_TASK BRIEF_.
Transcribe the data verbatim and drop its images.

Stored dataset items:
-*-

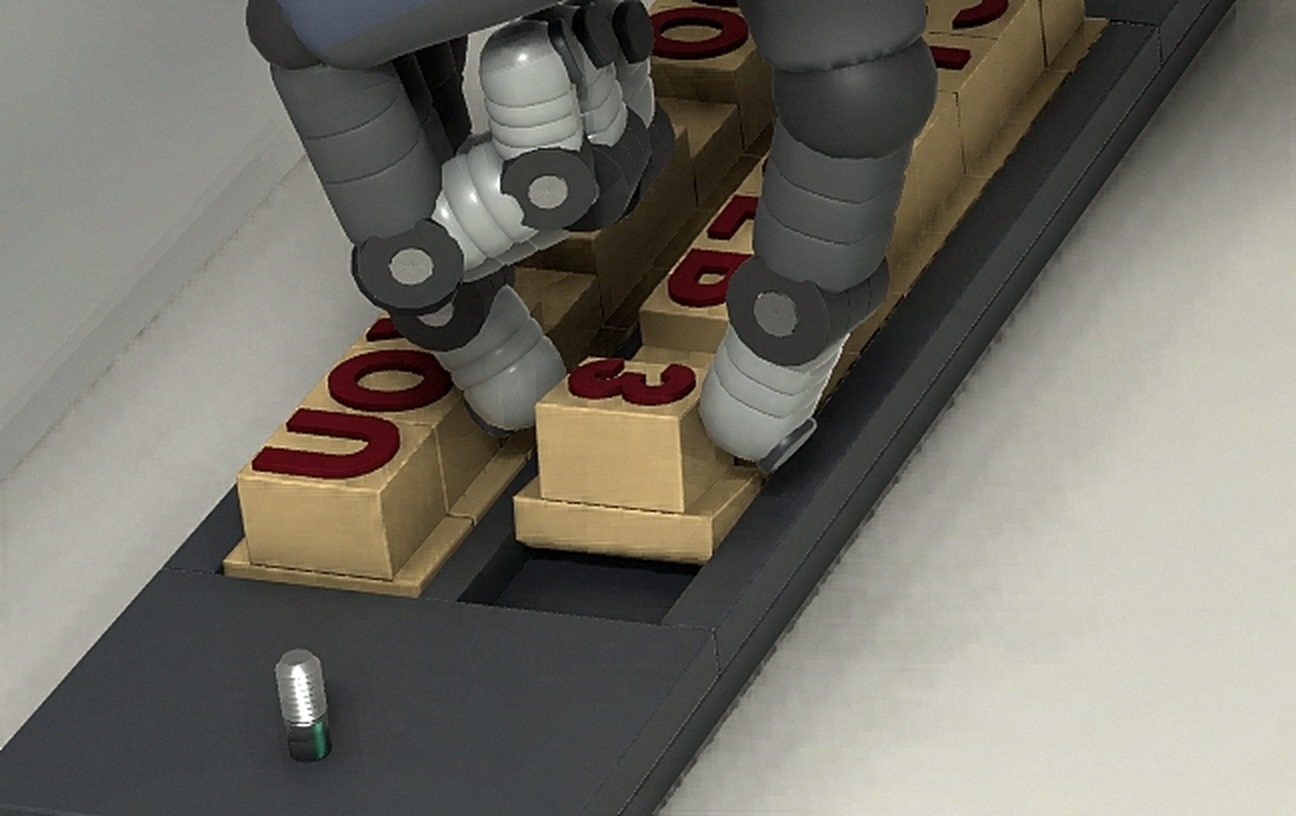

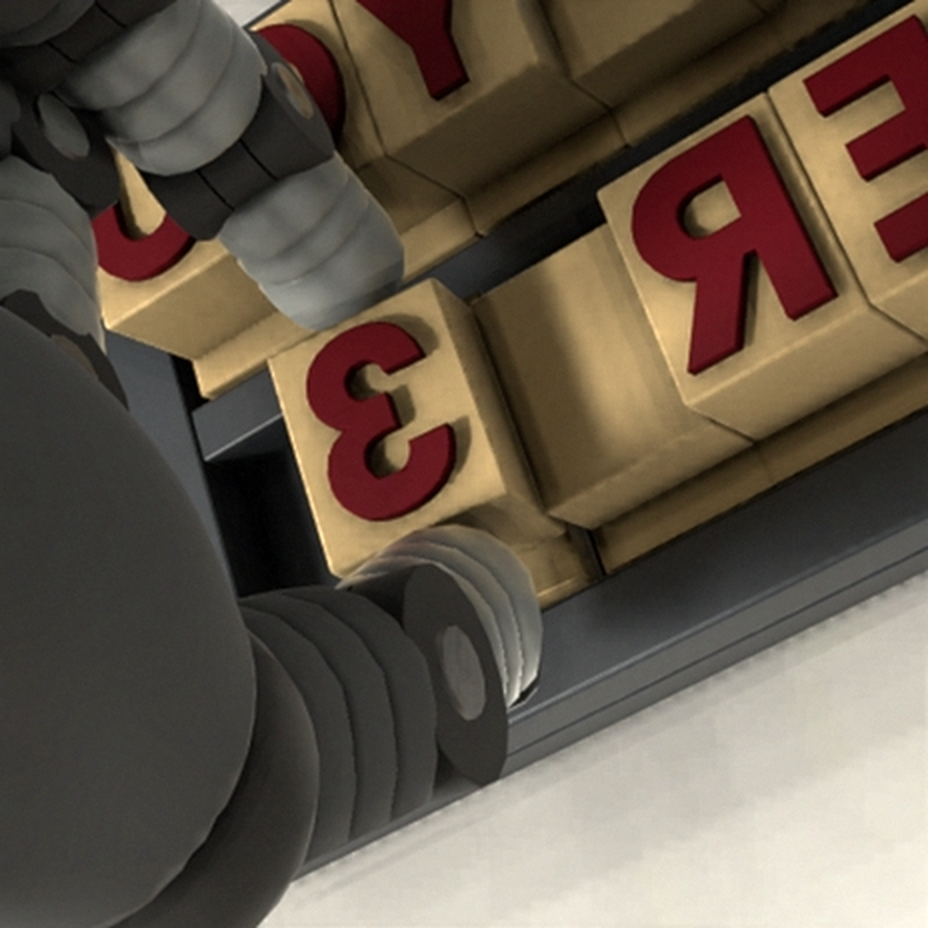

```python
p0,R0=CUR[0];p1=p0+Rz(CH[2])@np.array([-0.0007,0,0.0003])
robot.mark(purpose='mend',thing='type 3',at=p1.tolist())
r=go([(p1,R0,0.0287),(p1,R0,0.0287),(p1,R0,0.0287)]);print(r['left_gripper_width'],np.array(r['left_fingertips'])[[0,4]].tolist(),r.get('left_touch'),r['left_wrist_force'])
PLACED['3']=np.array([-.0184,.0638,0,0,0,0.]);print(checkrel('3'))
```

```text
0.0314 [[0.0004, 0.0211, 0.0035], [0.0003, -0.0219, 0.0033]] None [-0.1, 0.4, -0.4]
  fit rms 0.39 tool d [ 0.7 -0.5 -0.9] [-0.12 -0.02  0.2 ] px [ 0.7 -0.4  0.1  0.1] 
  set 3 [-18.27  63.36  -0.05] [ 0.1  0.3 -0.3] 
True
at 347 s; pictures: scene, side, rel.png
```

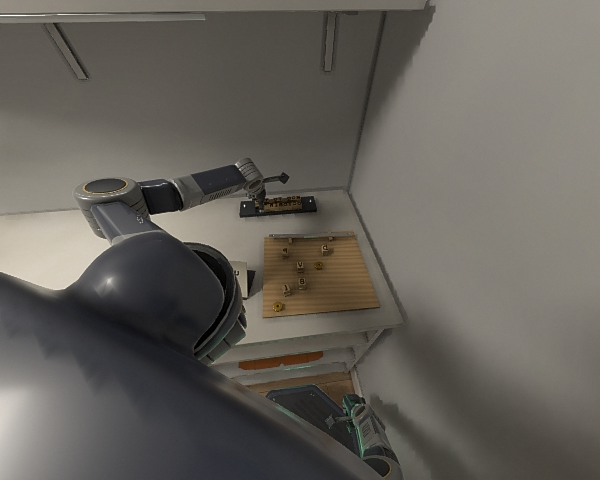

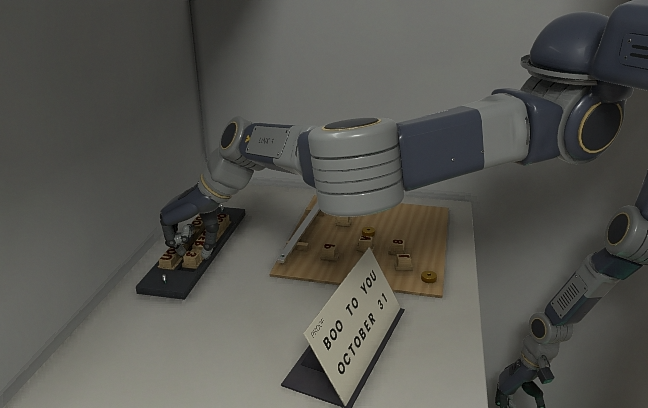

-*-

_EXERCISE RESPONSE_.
```python
p0,R0=CUR[0];p1=p0+Rz(CH[2])@np.array([-0.0007,0,0.0003])
robot.mark(purpose='mend',thing='type 3',at=p1.tolist())
r=go([(p1,R0,0.0287),(p1,R0,0.0287),(p1,R0,0.0287)]);print(r['left_gripper_width'],np.array(r['left_fingertips'])[[0,4]].tolist(),r.get('left_touch'),r['left_wrist_force'])
PLACED['3']=np.array([-.0184,.0638,0,0,0,0.]);print(checkrel('3'))
```

```text
0.0314 [[0.0004, 0.0211, 0.0035], [0.0003, -0.0219, 0.0033]] None [-0.1, 0.4, -0.4]
  fit rms 0.39 tool d [ 0.7 -0.5 -0.9] [-0.12 -0.02  0.2 ] px [ 0.7 -0.4  0.1  0.1] 
  set 3 [-18.27  63.36  -0.05] [ 0.1  0.3 -0.3] 
True
at 347 s; pictures: scene, side, rel.png
```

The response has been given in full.